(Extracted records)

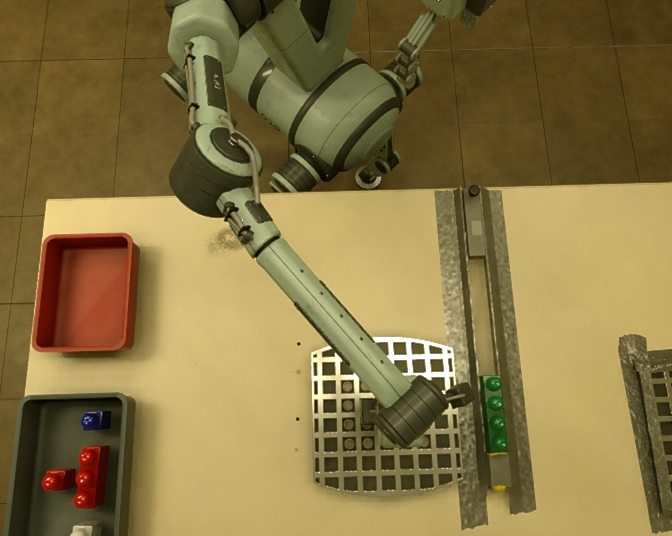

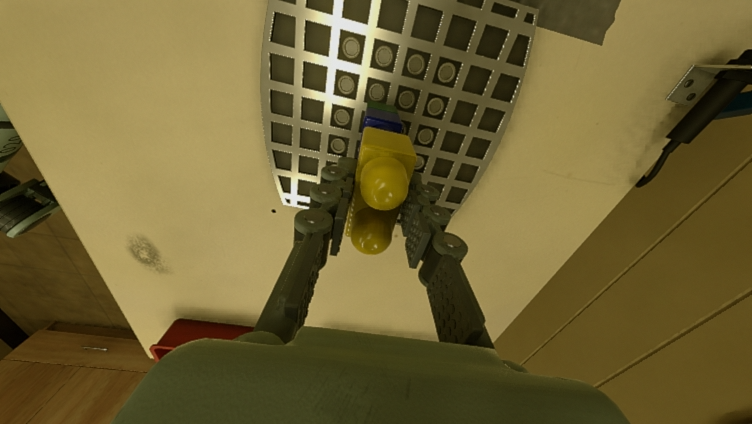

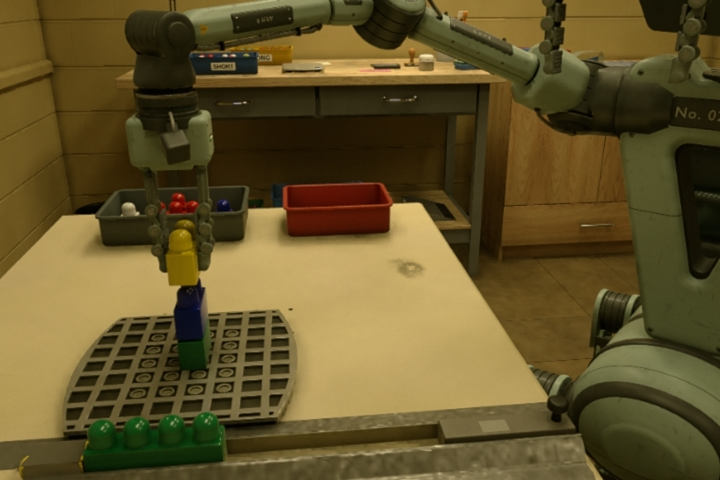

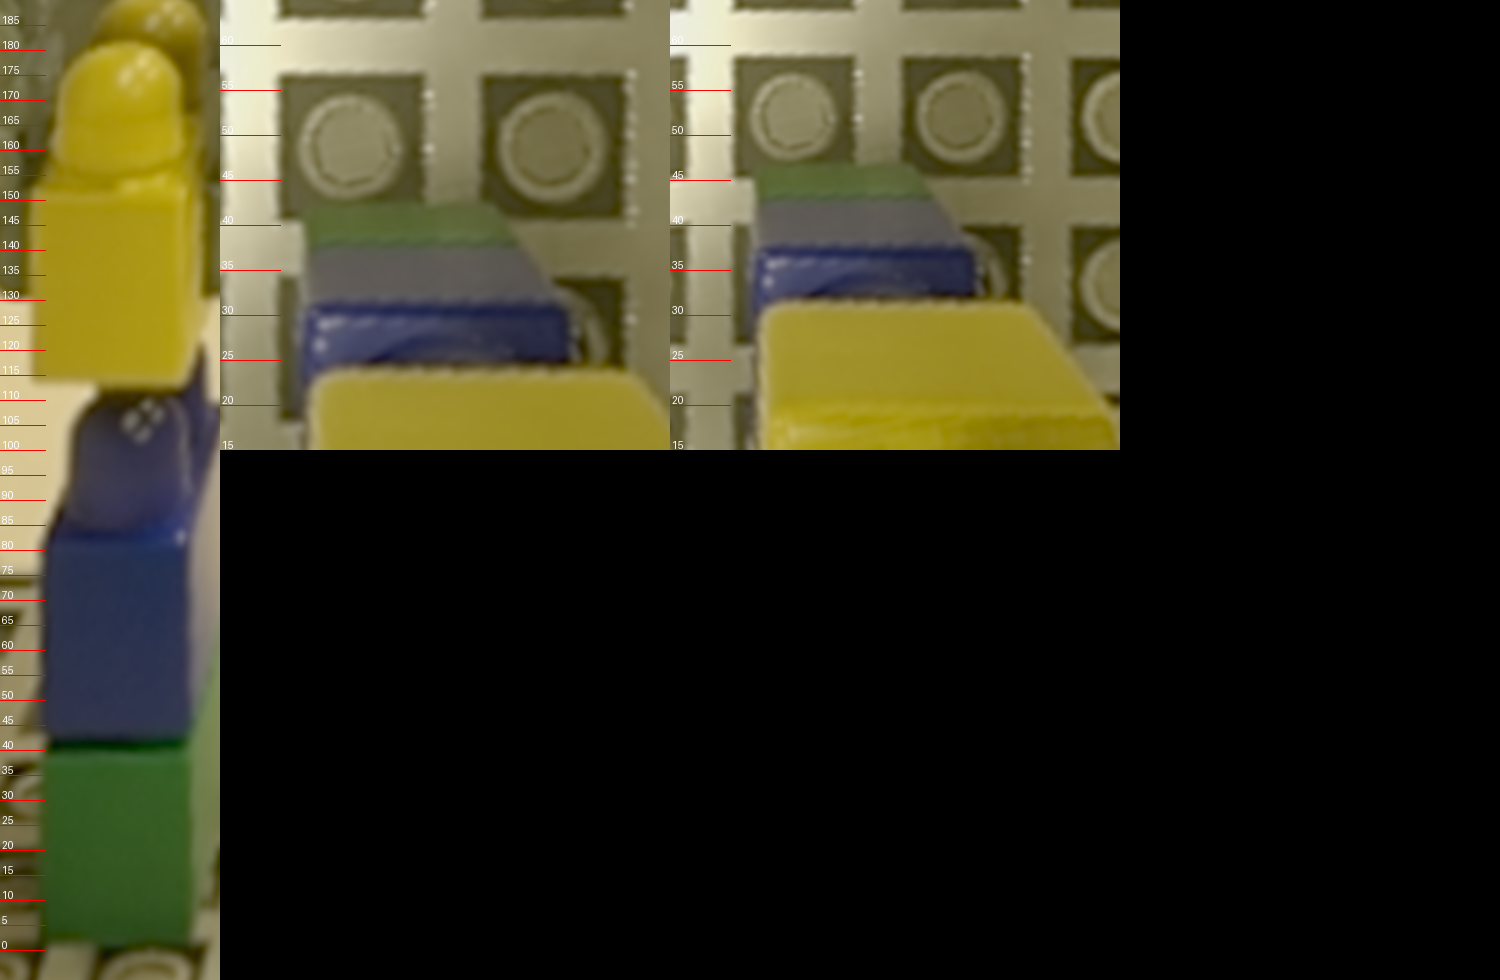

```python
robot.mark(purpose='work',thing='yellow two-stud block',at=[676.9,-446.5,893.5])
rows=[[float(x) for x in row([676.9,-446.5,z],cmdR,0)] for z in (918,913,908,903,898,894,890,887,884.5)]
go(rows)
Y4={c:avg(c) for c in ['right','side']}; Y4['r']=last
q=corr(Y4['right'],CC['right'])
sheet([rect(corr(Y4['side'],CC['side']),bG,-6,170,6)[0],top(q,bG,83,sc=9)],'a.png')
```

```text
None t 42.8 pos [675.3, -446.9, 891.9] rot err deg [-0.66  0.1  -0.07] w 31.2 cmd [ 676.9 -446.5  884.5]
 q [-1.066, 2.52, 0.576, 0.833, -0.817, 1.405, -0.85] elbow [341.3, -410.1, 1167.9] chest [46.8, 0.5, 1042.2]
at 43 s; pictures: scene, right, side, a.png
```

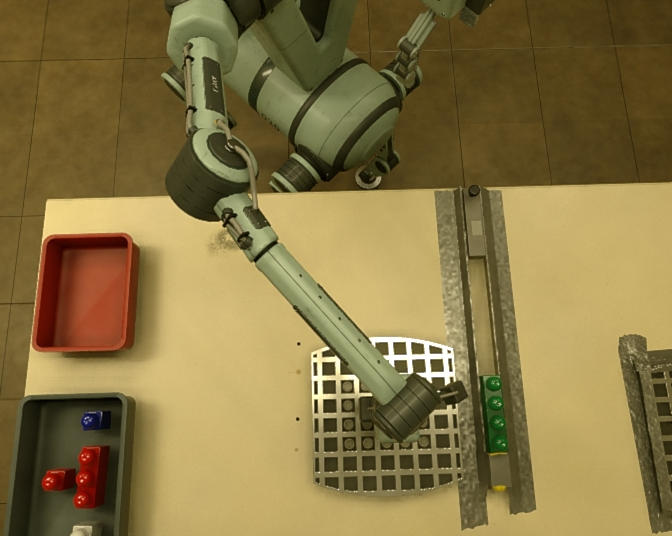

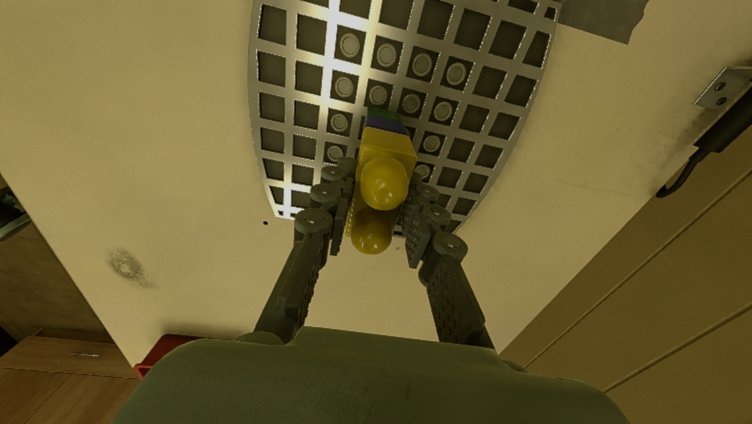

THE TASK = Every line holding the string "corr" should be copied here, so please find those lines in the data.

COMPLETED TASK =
q=corr(Y4['right'],CC['right'])
sheet([rect(corr(Y4['side'],CC['side']),bG,-6,170,6)[0],top(q,bG,83,sc=9)],'a.png')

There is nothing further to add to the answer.